John Kobs

Biographical details
- Born: August 21, 1898 Cavalier, North Dakota, U.S.
- Died: January 26, 1968 (aged 69) East Lansing, Michigan, U.S.

Playing career
- 1920–1921: Hamline

Coaching career (HC unless noted)

Baseball
- 1922–1924: Hamline
- 1925–1963: Michigan State

Hockey
- 1925–1931: Michigan State

Basketball
- 1924–1926: Michigan State

Head coaching record
- Overall: 574–377–16 (baseball) 9–19–1 (hockey) 11–26 (basketball)

= John Kobs =

American athlete and coach (1898–1968)

John H. Kobs (August 21, 1898 – January 26, 1968) was an American athlete and coach. He was the head baseball coach at Michigan State University from 1925 to 1963 where he compiled a career record of 576–377–16. He also coached men's basketball (1924–1926) and ice hockey (1925–1931) at Michigan State. He has been inducted into both the Michigan Sports Hall of Fame and the MSU Athletics Hall of Fame.

==Early years==
Kobs was born in Cavalier, North Dakota in 1898. He moved to Lake City, Minnesota while in grade school and attended Hamline University in St. Paul, Minnesota. At Hamline, he was a multi-sport athlete winning 13 varsity letters—four each in football and basketball, three in baseball, and two in track. He was also named to Minnesota's All-State college teams for three years each in football and basketball and two years in baseball. In January 1951, Kobs was selected as one of the top five all-around athletes in Minnesota during the first half of the 20th century, as selected by a board of Minnesota sports experts.

==Coaching career==
After graduating from Hamline University, he spent two years from 1922 to 1924 as a member of the school's coaching staff.

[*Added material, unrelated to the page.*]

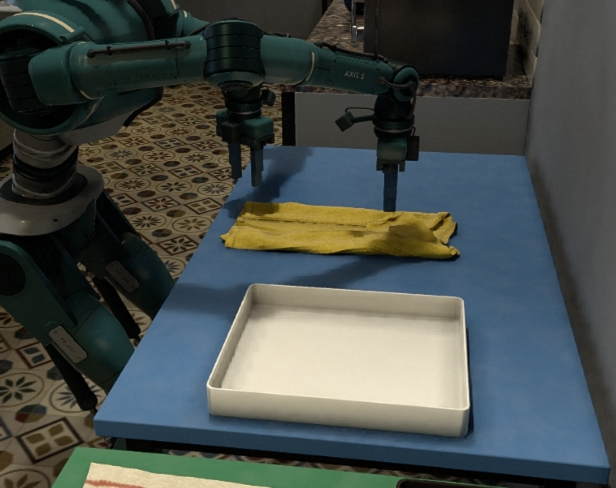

In May 1924, Kobs was hired as the baseball and basketball coach at Michigan Agricultural College. He was the head coach of the Aggies'/Spartans' baseball team for 38 years from 1925 to 1963. During his 38 years as head baseball coach at Michigan State, Kobs compiled a record of 574 wins, 377 losses and 16 ties for a winning percentage of .602. He had only four losing seasons in 38 campaigns, and his 1954 team won the Big Ten Conference championship and the NCAA District No. 4 playoffs and finished third in the College World Series at Omaha, Nebraska.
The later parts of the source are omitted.